U.S. Weather Concerns May Not be Enough for Summer Corn Rally

U.S. Weather Concerns May Not be Enough for Summer Corn Rally

This is the time of year when traders hinge their bets on every single weather model run for the U.S. Corn Belt, and the past week has been no exception.

But even with the seemingly back-and-forth weather models, large global supplies may keep the lid on any potential seasonal rally in Chicago corn futures this summer.

Corn futures hit the highest price on a continuous chart in nearly a year last Thursday on a warmer and drier outlook. Forecasts started trending wetter over the weekend and futures declined again this week, hitting two-week lows during Thursday’s session.

But the market’s hypersensitivity to weather was brought into focus again late in Thursday’s trade, as the midday model update showed much warmer and drier weather in the next two weeks for parts of the Midwest than was previously expected, and corn futures closed well off the day’s lows, aided by strength in wheat.

Hedge funds entered this growing season holding unusually bearish positions in corn futures and options, which prompted many analysts to warn of the potential for an explosive short-covering rally should yield concerns surface.

But plentiful domestic and global supply has led to muted market action. The U.S. Department of Agriculture predicts that by the end of 2016/17, the world will be sitting on its largest-ever corn stockpile, capped off by a 43 percent year-on-year increase in output from major exporters Brazil and Argentina. The stateside supply will be the largest in 30 years.

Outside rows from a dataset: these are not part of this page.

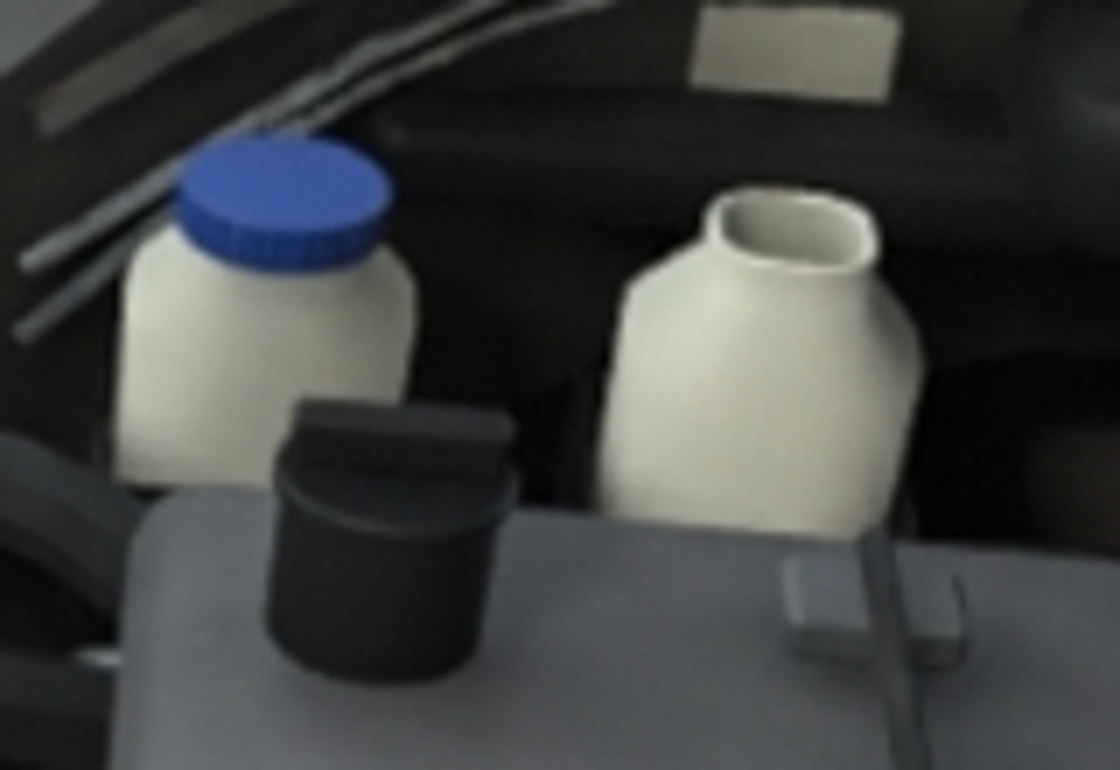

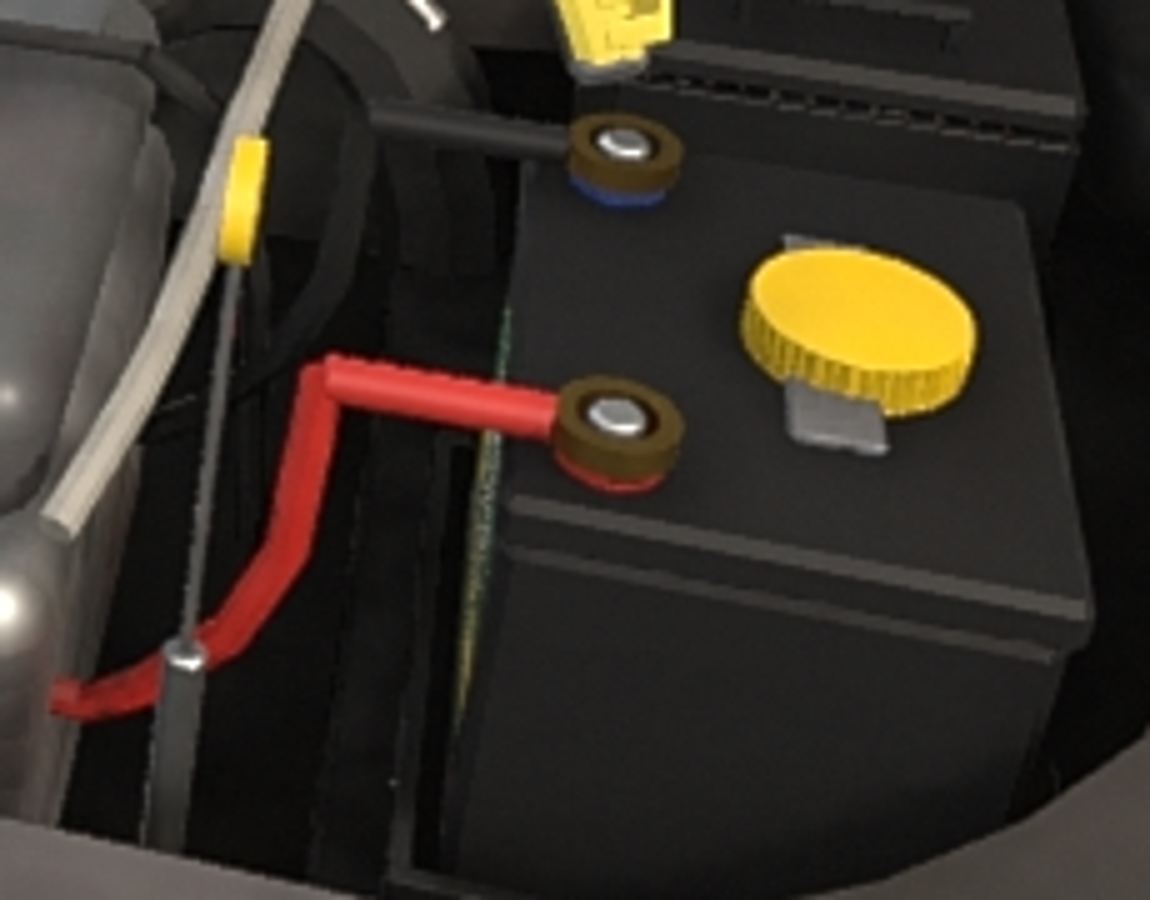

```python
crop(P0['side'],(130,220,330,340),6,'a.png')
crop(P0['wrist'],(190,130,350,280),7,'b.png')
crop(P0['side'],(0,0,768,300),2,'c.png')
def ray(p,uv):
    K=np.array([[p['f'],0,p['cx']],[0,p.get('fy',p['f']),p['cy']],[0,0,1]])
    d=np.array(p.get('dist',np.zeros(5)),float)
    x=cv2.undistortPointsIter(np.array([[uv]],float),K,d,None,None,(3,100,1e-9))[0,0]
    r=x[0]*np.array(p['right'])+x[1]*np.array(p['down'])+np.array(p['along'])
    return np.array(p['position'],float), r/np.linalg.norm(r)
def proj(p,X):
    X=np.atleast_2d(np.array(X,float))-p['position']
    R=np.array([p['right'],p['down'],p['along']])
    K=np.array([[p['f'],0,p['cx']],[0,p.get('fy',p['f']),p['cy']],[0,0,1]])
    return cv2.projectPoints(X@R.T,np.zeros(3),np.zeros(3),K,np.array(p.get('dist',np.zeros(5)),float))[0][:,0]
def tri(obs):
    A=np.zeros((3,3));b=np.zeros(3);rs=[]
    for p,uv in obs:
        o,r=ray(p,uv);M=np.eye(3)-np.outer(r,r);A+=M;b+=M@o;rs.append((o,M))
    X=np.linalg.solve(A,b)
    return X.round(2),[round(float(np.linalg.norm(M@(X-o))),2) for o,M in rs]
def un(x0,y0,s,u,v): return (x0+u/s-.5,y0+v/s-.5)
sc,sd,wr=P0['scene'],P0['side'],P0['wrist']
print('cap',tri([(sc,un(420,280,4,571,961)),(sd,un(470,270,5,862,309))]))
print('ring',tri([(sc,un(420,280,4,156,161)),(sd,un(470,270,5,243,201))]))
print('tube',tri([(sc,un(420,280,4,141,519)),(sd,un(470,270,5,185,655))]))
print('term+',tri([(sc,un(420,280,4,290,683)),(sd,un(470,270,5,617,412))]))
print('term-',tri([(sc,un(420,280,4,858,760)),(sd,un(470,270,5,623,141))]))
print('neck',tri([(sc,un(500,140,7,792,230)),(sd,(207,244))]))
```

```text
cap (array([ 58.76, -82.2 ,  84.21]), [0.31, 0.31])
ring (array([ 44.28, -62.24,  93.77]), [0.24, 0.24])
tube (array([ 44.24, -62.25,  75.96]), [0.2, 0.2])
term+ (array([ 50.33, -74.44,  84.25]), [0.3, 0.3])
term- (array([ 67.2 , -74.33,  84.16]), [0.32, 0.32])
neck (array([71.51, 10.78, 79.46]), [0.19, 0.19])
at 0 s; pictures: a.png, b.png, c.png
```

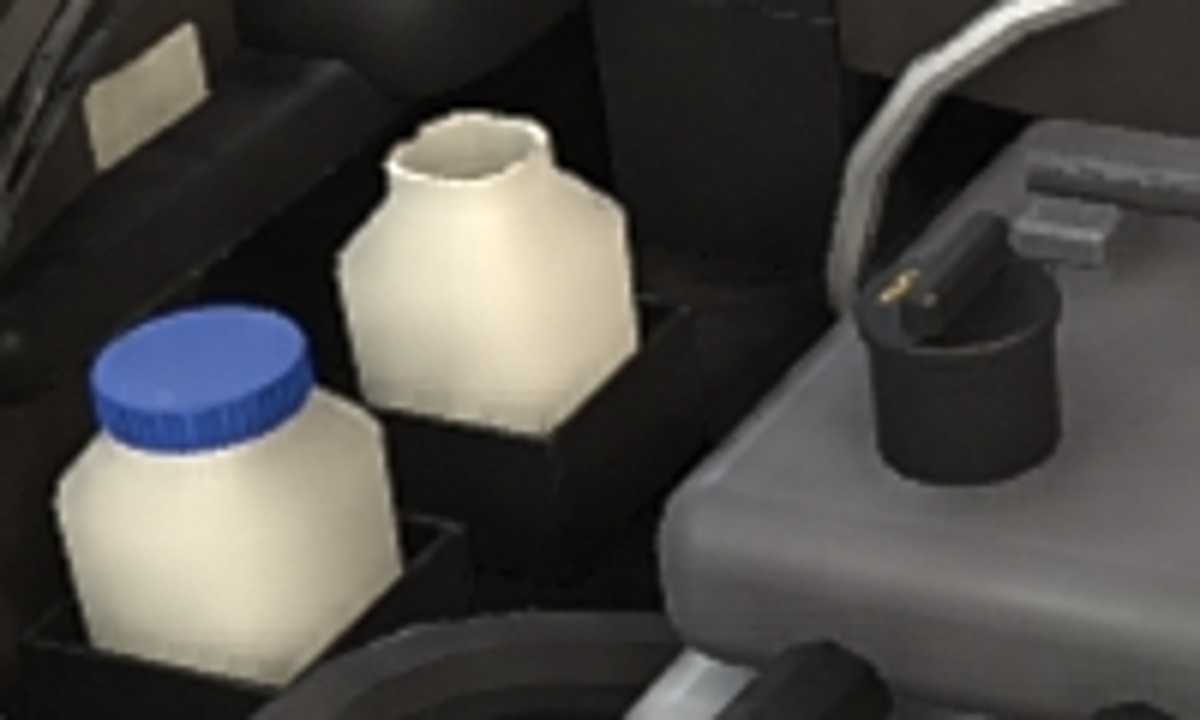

There is still a lot of the growing season to get through, as the U.S. corn harvest does not begin until September. But unless iron-clad proof comes along that corn yields will fall more than a couple percentage points below the long-term trend, another meaningful rally in futures this summer may remain out of reach.

Stubborn Reactions

When the USDA has published major reports this year, those release dates have failed to produce any significant moves in corn, soybean, or wheat futures relative to past years. The huge global supplies are widely to blame.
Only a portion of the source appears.